Carriles del funicular a Tibidabo, Barcelona. España. Foto: Rubén Villegas


"Nadie existe con un propósito. Nadie pertenece a ningún lugar. Todos vamos a morir. Ven a ver T.V."

Morty


La frase que abre este escrito me dejó un buen rato pensando en medio de una crisis personal y laboral, mientras me terminaba la cerveza con que acompañaba el ver este episodio de Rick y Morty.
A primera vista, podríamos pensar que el no tener un propósito en el planeta, nos llena de vacío, tristeza y temor al no tener ninguna meta, ninguna motivación y ningún sentido para la vida.
Yo lo siento como algo liberador.
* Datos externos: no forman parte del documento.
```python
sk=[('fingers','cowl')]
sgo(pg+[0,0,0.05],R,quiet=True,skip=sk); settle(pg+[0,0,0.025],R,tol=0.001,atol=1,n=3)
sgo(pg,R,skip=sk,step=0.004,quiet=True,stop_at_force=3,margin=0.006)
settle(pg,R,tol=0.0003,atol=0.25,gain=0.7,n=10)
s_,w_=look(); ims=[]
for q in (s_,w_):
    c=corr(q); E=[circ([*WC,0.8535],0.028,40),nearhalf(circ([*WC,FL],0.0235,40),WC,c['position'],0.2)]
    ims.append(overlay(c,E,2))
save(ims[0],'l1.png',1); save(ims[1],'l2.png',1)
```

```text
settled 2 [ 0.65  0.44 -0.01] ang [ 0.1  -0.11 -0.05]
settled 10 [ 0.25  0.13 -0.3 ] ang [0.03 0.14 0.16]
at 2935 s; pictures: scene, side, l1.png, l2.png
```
He decidido que no tengo una misión en este planeta. Mi destino no está escrito ni diseñado por otra cosa que no sea el azar. Por mucho que pueda planificar mi jornada de mañana, nada puede evitar que simplemente el mañana no exista. Porque el futuro siempre es incierto.
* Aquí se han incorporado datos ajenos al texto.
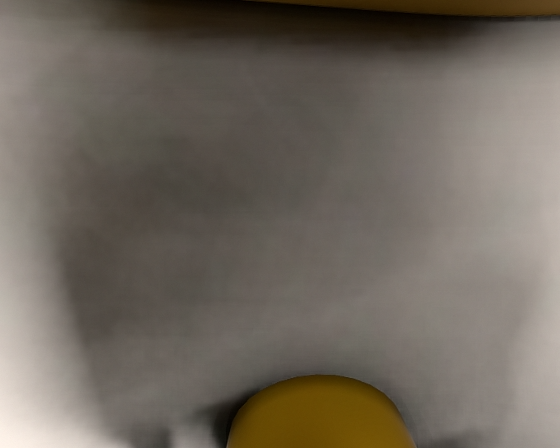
No he perdido la fe. No siento un vacío existencial. Al contrario, siento que al quitarme el peso del deber ante algo tan impredecible y caprichoso como el universo, La Fuerza o Dios, puedo enfocarme en vivir según mi propio sistema de creencias de valores, que podría reducir a lo que una entrañable y querida amiga llama "el coleccionar momentos de felicidad".
¿Y por qué no buscar la felicidad plena?
Pues porque esta no existe. Es un ideal dentro de seres tan imperfectos, incomprendidos e insatisfechos que somos y siempre seremos.
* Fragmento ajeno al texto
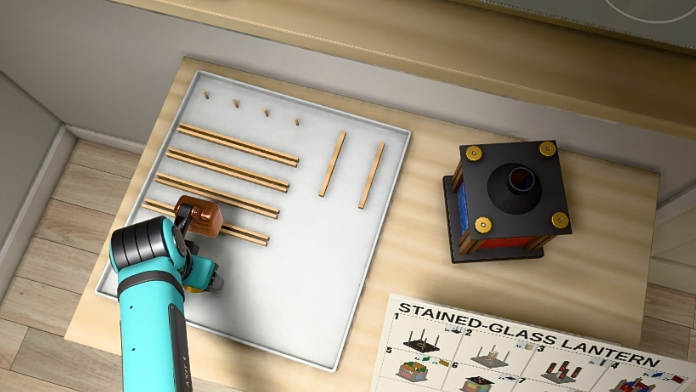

Siempre habrá algo que nos falte, que nos afecte, que nos parezca injusto e indignante. Y eso rompe esa felicidad, sin que necesariamente nos convierta en seres amargados. Es simplemente lo que hay. 
¿La felicidad es lograr metas? Yo tengo metas, por supuesto, pero ¿qué hay luego de lograrlas? Otras metas. Unas las alcanzaré, otras no. Nunca las lograré todas. Entonces nunca habrá felicidad. 
Quiero abrazar mi realidad con todo lo que tengo y lo que no. Lo que soy y lo que quisiera ser. Amar la vida con todos sus problemas como se ama a la mujer de tu vida aunque forme líos por cosas que pasaron hace 10 años mientras ves la final de la Champions. Así como amas tu gato, el mismo que te deja cucarachas muertas en tu cama como tributo y te deja rasguños en el brazo. La vida no es mala ni buena. No es bonita ni fea. Es la vida. A secas.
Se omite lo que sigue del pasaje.